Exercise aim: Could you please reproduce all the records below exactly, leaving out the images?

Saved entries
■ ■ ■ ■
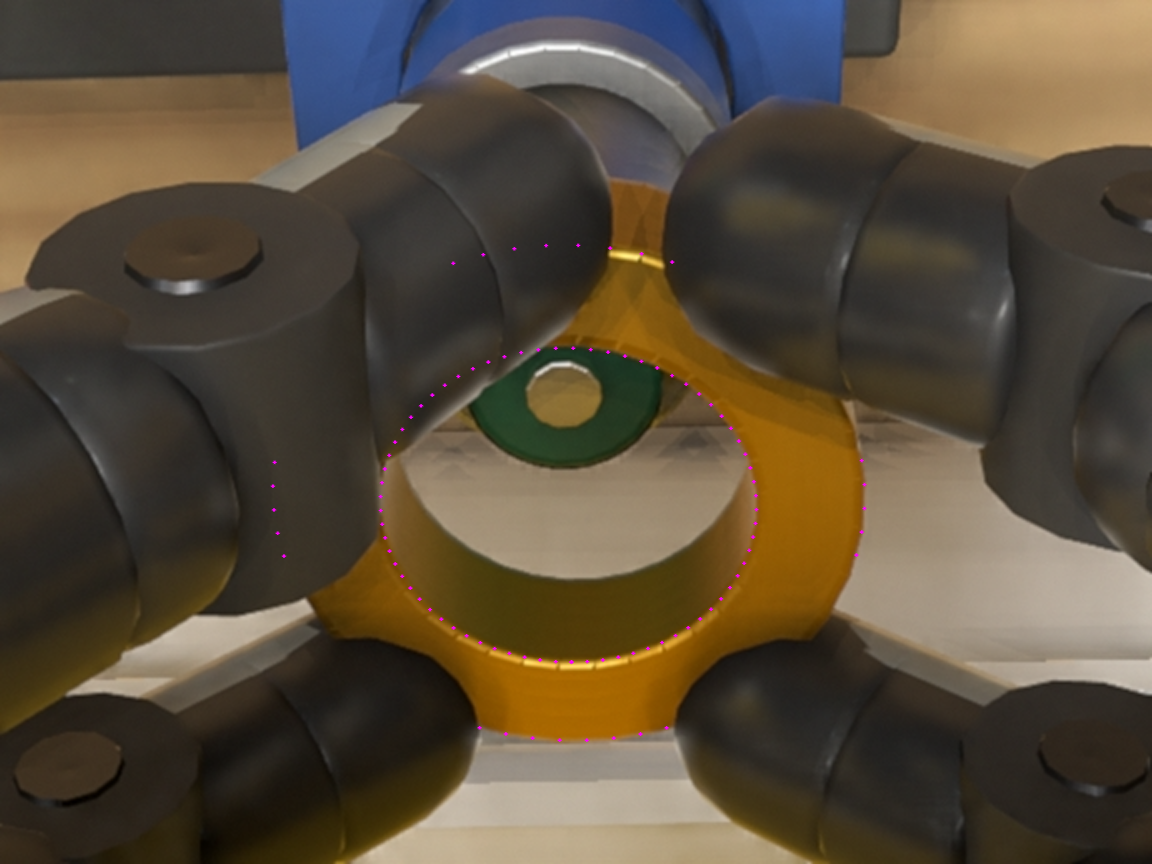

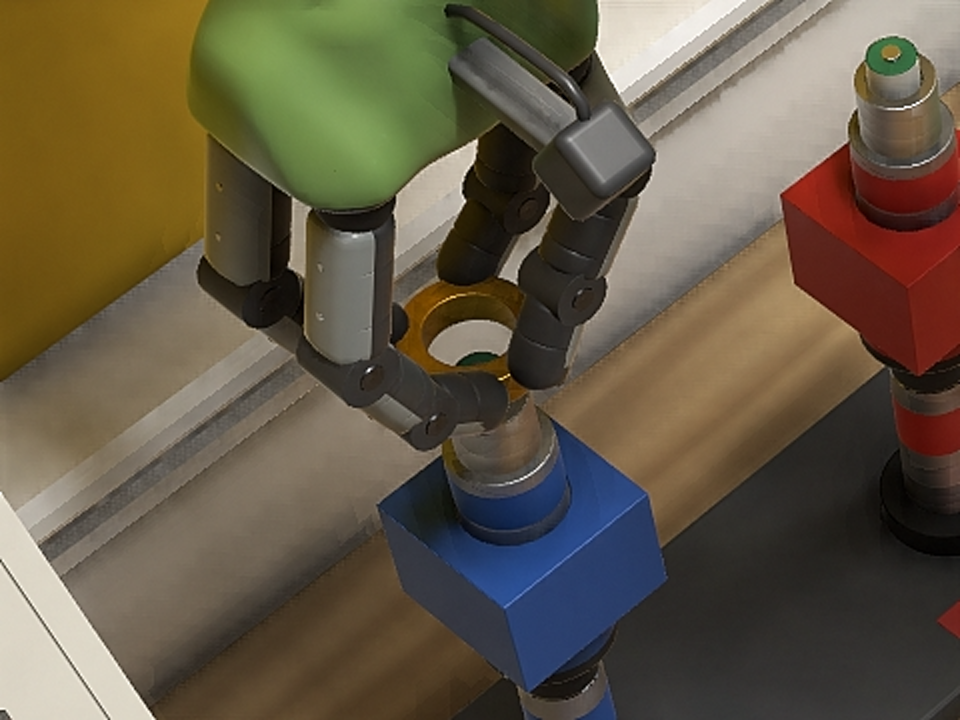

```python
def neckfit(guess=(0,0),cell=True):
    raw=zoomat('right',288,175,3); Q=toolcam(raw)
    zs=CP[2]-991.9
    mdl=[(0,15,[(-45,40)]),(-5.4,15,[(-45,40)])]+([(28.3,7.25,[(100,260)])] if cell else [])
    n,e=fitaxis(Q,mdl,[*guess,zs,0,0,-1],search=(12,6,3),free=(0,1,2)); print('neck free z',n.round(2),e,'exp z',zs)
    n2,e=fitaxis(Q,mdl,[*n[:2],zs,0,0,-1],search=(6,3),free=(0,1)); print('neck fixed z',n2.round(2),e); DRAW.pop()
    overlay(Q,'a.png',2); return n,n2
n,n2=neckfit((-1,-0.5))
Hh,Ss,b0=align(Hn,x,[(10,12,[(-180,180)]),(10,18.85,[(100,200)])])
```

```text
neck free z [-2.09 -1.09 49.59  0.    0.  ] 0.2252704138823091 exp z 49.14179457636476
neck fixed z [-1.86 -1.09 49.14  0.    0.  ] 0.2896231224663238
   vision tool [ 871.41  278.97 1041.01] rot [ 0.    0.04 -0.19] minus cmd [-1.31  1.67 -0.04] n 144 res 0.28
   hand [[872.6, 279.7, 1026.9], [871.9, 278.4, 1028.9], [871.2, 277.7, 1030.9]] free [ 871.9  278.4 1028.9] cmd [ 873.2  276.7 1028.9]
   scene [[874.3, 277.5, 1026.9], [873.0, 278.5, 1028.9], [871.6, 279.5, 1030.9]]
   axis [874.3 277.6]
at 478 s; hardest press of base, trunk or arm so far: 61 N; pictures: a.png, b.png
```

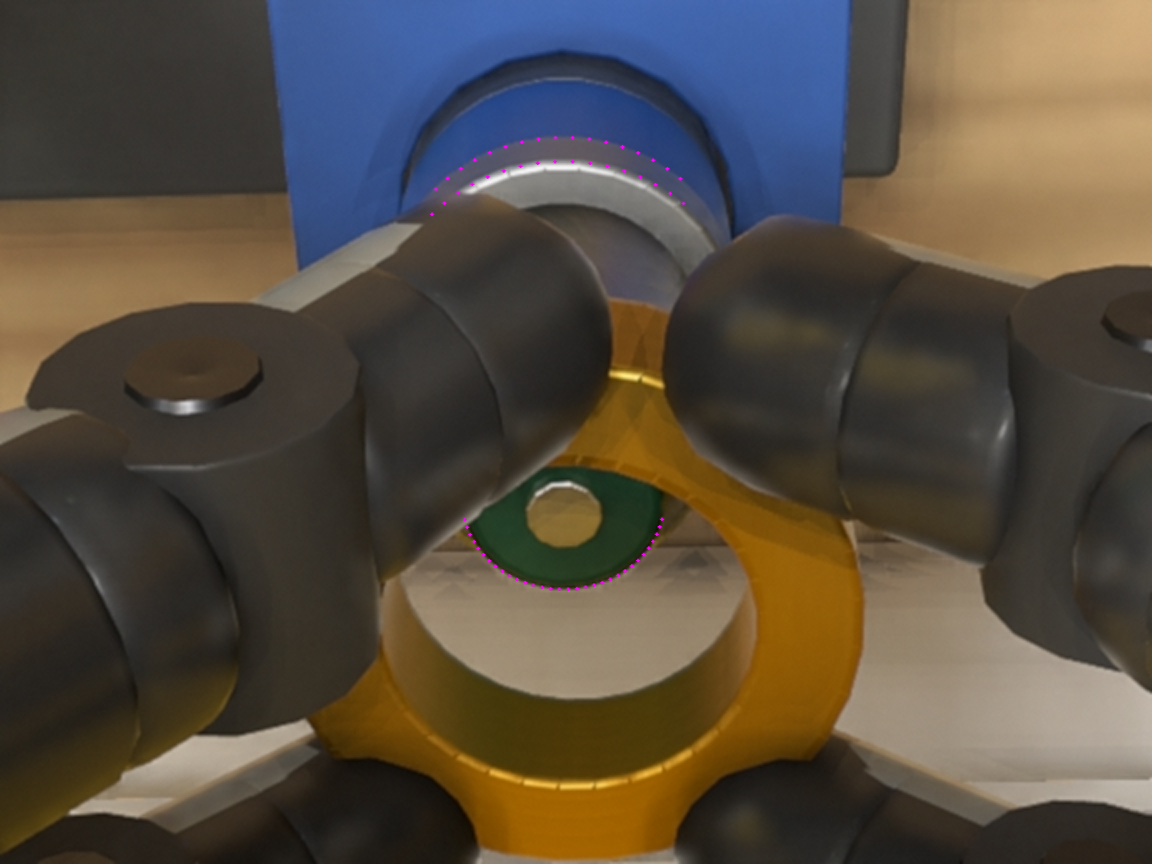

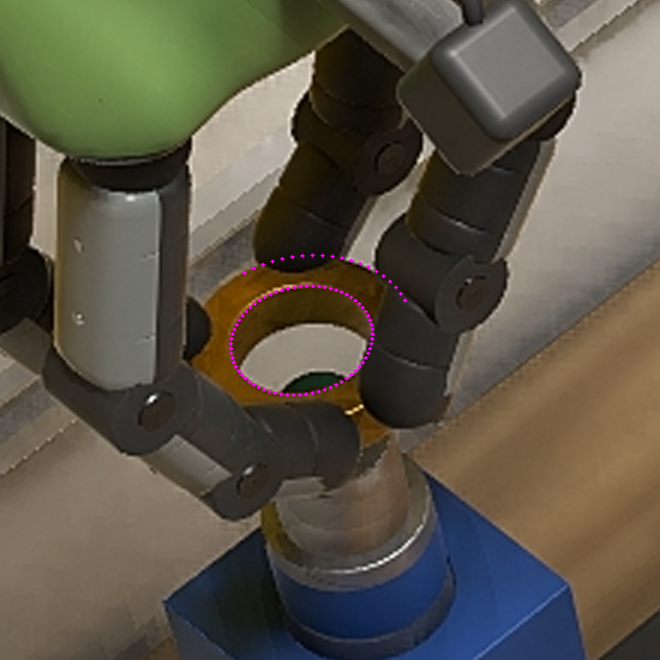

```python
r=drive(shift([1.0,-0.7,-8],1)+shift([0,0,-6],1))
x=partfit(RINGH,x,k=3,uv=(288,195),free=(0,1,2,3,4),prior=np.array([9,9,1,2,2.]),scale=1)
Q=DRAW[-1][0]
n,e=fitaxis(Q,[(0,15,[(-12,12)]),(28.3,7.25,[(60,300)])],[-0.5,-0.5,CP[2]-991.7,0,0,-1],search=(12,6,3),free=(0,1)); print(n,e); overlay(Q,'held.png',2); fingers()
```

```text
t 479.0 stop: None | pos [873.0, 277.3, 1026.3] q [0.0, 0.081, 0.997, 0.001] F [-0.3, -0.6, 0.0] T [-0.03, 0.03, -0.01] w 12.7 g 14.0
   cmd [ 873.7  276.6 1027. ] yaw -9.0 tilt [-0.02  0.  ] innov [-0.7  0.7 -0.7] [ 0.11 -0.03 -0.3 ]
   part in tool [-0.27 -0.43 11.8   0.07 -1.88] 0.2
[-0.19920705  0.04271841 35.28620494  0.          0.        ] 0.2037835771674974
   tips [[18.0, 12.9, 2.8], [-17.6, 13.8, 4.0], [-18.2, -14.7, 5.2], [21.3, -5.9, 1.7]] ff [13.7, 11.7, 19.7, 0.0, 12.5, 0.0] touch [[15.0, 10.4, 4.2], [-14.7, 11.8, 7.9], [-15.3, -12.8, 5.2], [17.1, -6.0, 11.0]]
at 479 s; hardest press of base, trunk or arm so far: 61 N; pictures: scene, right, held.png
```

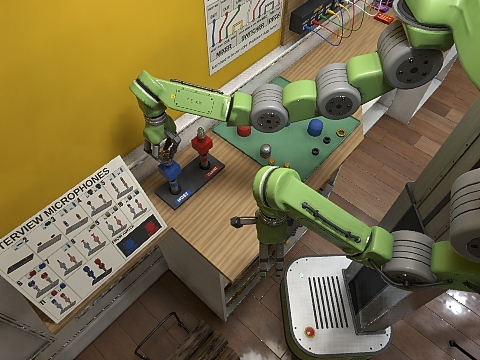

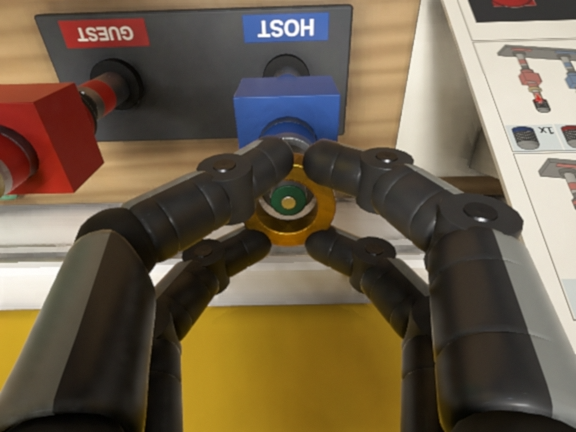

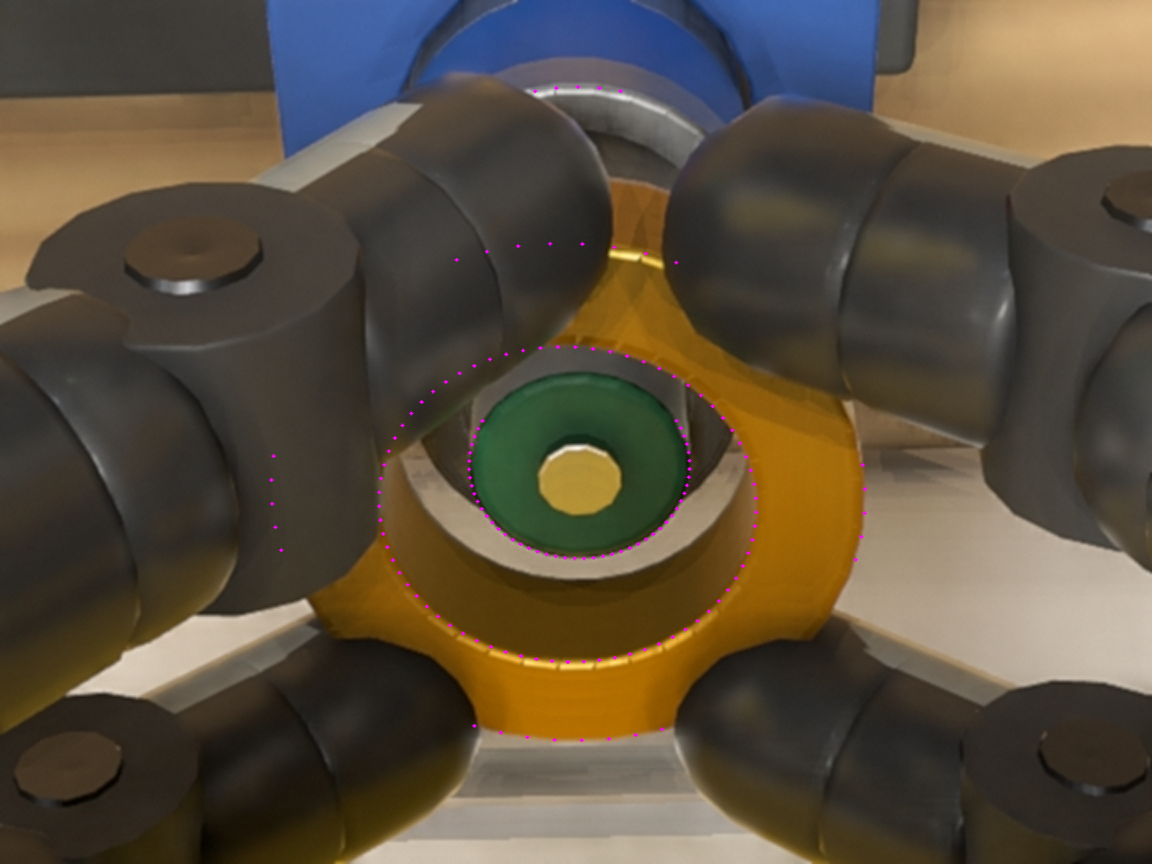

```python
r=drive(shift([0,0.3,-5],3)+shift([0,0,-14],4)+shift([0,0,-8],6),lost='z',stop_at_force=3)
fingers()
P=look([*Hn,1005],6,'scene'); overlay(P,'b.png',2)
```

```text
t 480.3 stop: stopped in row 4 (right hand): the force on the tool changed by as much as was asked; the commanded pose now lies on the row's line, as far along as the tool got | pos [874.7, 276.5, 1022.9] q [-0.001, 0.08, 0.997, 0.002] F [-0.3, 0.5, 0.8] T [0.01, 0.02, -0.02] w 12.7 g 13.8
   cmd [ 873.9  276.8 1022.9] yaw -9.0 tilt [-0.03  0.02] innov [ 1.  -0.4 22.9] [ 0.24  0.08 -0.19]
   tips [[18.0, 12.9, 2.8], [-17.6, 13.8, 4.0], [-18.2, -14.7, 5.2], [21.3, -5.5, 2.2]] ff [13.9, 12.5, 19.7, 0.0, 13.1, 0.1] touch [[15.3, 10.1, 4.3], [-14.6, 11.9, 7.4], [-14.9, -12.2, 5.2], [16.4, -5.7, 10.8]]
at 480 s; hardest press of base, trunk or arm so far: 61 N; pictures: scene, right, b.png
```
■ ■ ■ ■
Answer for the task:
```python
def neckfit(guess=(0,0),cell=True):
    raw=zoomat('right',288,175,3); Q=toolcam(raw)
    zs=CP[2]-991.9
    mdl=[(0,15,[(-45,40)]),(-5.4,15,[(-45,40)])]+([(28.3,7.25,[(100,260)])] if cell else [])
    n,e=fitaxis(Q,mdl,[*guess,zs,0,0,-1],search=(12,6,3),free=(0,1,2)); print('neck free z',n.round(2),e,'exp z',zs)
    n2,e=fitaxis(Q,mdl,[*n[:2],zs,0,0,-1],search=(6,3),free=(0,1)); print('neck fixed z',n2.round(2),e); DRAW.pop()
    overlay(Q,'a.png',2); return n,n2
n,n2=neckfit((-1,-0.5))
Hh,Ss,b0=align(Hn,x,[(10,12,[(-180,180)]),(10,18.85,[(100,200)])])
```

```text
neck free z [-2.09 -1.09 49.59  0.    0.  ] 0.2252704138823091 exp z 49.14179457636476
neck fixed z [-1.86 -1.09 49.14  0.    0.  ] 0.2896231224663238
   vision tool [ 871.41  278.97 1041.01] rot [ 0.    0.04 -0.19] minus cmd [-1.31  1.67 -0.04] n 144 res 0.28
   hand [[872.6, 279.7, 1026.9], [871.9, 278.4, 1028.9], [871.2, 277.7, 1030.9]] free [ 871.9  278.4 1028.9] cmd [ 873.2  276.7 1028.9]
   scene [[874.3, 277.5, 1026.9], [873.0, 278.5, 1028.9], [871.6, 279.5, 1030.9]]
   axis [874.3 277.6]
at 478 s; hardest press of base, trunk or arm so far: 61 N; pictures: a.png, b.png
```



```python
r=drive(shift([1.0,-0.7,-8],1)+shift([0,0,-6],1))
x=partfit(RINGH,x,k=3,uv=(288,195),free=(0,1,2,3,4),prior=np.array([9,9,1,2,2.]),scale=1)
Q=DRAW[-1][0]
n,e=fitaxis(Q,[(0,15,[(-12,12)]),(28.3,7.25,[(60,300)])],[-0.5,-0.5,CP[2]-991.7,0,0,-1],search=(12,6,3),free=(0,1)); print(n,e); overlay(Q,'held.png',2); fingers()
```

```text
t 479.0 stop: None | pos [873.0, 277.3, 1026.3] q [0.0, 0.081, 0.997, 0.001] F [-0.3, -0.6, 0.0] T [-0.03, 0.03, -0.01] w 12.7 g 14.0
   cmd [ 873.7  276.6 1027. ] yaw -9.0 tilt [-0.02  0.  ] innov [-0.7  0.7 -0.7] [ 0.11 -0.03 -0.3 ]
   part in tool [-0.27 -0.43 11.8   0.07 -1.88] 0.2
[-0.19920705  0.04271841 35.28620494  0.          0.        ] 0.2037835771674974
   tips [[18.0, 12.9, 2.8], [-17.6, 13.8, 4.0], [-18.2, -14.7, 5.2], [21.3, -5.9, 1.7]] ff [13.7, 11.7, 19.7, 0.0, 12.5, 0.0] touch [[15.0, 10.4, 4.2], [-14.7, 11.8, 7.9], [-15.3, -12.8, 5.2], [17.1, -6.0, 11.0]]
at 479 s; hardest press of base, trunk or arm so far: 61 N; pictures: scene, right, held.png
```




```python
r=drive(shift([0,0.3,-5],3)+shift([0,0,-14],4)+shift([0,0,-8],6),lost='z',stop_at_force=3)
fingers()
P=look([*Hn,1005],6,'scene'); overlay(P,'b.png',2)
```

```text
t 480.3 stop: stopped in row 4 (right hand): the force on the tool changed by as much as was asked; the commanded pose now lies on the row's line, as far along as the tool got | pos [874.7, 276.5, 1022.9] q [-0.001, 0.08, 0.997, 0.002] F [-0.3, 0.5, 0.8] T [0.01, 0.02, -0.02] w 12.7 g 13.8
   cmd [ 873.9  276.8 1022.9] yaw -9.0 tilt [-0.03  0.02] innov [ 1.  -0.4 22.9] [ 0.24  0.08 -0.19]
   tips [[18.0, 12.9, 2.8], [-17.6, 13.8, 4.0], [-18.2, -14.7, 5.2], [21.3, -5.5, 2.2]] ff [13.9, 12.5, 19.7, 0.0, 13.1, 0.1] touch [[15.3, 10.1, 4.3], [-14.6, 11.9, 7.4], [-14.9, -12.2, 5.2], [16.4, -5.7, 10.8]]
at 480 s; hardest press of base, trunk or arm so far: 61 N; pictures: scene, right, b.png
```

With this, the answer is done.